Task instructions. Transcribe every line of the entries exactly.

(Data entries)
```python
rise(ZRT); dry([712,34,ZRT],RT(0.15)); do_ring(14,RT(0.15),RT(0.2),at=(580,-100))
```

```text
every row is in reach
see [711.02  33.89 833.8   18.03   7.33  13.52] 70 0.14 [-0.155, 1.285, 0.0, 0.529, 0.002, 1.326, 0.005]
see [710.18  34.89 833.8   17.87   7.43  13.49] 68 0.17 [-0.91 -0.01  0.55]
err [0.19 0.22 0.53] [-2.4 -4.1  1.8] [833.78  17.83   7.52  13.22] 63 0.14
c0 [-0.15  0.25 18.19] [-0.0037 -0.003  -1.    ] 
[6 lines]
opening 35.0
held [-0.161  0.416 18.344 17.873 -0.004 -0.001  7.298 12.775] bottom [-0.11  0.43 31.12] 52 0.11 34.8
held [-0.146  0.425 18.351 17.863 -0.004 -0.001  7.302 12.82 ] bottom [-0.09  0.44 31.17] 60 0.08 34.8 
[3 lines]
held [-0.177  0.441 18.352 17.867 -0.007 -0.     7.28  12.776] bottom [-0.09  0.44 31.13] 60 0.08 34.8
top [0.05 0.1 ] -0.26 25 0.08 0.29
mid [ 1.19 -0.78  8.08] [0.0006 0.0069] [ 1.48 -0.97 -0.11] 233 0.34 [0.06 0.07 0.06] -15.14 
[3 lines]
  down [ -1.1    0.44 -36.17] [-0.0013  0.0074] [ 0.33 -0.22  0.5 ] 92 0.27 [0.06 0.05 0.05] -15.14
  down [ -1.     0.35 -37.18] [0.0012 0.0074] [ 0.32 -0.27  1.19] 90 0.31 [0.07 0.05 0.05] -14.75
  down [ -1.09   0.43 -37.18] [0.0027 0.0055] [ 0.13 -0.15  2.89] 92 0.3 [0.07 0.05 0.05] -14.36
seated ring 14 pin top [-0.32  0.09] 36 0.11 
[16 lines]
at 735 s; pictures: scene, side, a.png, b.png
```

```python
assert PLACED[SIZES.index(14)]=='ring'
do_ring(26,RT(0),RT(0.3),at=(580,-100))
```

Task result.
```python
rise(ZRT); dry([712,34,ZRT],RT(0.15)); do_ring(14,RT(0.15),RT(0.2),at=(580,-100))
```

```text
every row is in reach
see [711.02  33.89 833.8   18.03   7.33  13.52] 70 0.14 [-0.155, 1.285, 0.0, 0.529, 0.002, 1.326, 0.005]
see [710.18  34.89 833.8   17.87   7.43  13.49] 68 0.17 [-0.91 -0.01  0.55]
err [0.19 0.22 0.53] [-2.4 -4.1  1.8] [833.78  17.83   7.52  13.22] 63 0.14
c0 [-0.15  0.25 18.19] [-0.0037 -0.003  -1.    ] 
[6 lines]
opening 35.0
held [-0.161  0.416 18.344 17.873 -0.004 -0.001  7.298 12.775] bottom [-0.11  0.43 31.12] 52 0.11 34.8
held [-0.146  0.425 18.351 17.863 -0.004 -0.001  7.302 12.82 ] bottom [-0.09  0.44 31.17] 60 0.08 34.8 
[3 lines]
held [-0.177  0.441 18.352 17.867 -0.007 -0.     7.28  12.776] bottom [-0.09  0.44 31.13] 60 0.08 34.8
top [0.05 0.1 ] -0.26 25 0.08 0.29
mid [ 1.19 -0.78  8.08] [0.0006 0.0069] [ 1.48 -0.97 -0.11] 233 0.34 [0.06 0.07 0.06] -15.14 
[3 lines]
  down [ -1.1    0.44 -36.17] [-0.0013  0.0074] [ 0.33 -0.22  0.5 ] 92 0.27 [0.06 0.05 0.05] -15.14
  down [ -1.     0.35 -37.18] [0.0012 0.0074] [ 0.32 -0.27  1.19] 90 0.31 [0.07 0.05 0.05] -14.75
  down [ -1.09   0.43 -37.18] [0.0027 0.0055] [ 0.13 -0.15  2.89] 92 0.3 [0.07 0.05 0.05] -14.36
seated ring 14 pin top [-0.32  0.09] 36 0.11 
[16 lines]
at 735 s; pictures: scene, side, a.png, b.png
```

```python
assert PLACED[SIZES.index(14)]=='ring'
do_ring(26,RT(0),RT(0.3),at=(580,-100))
```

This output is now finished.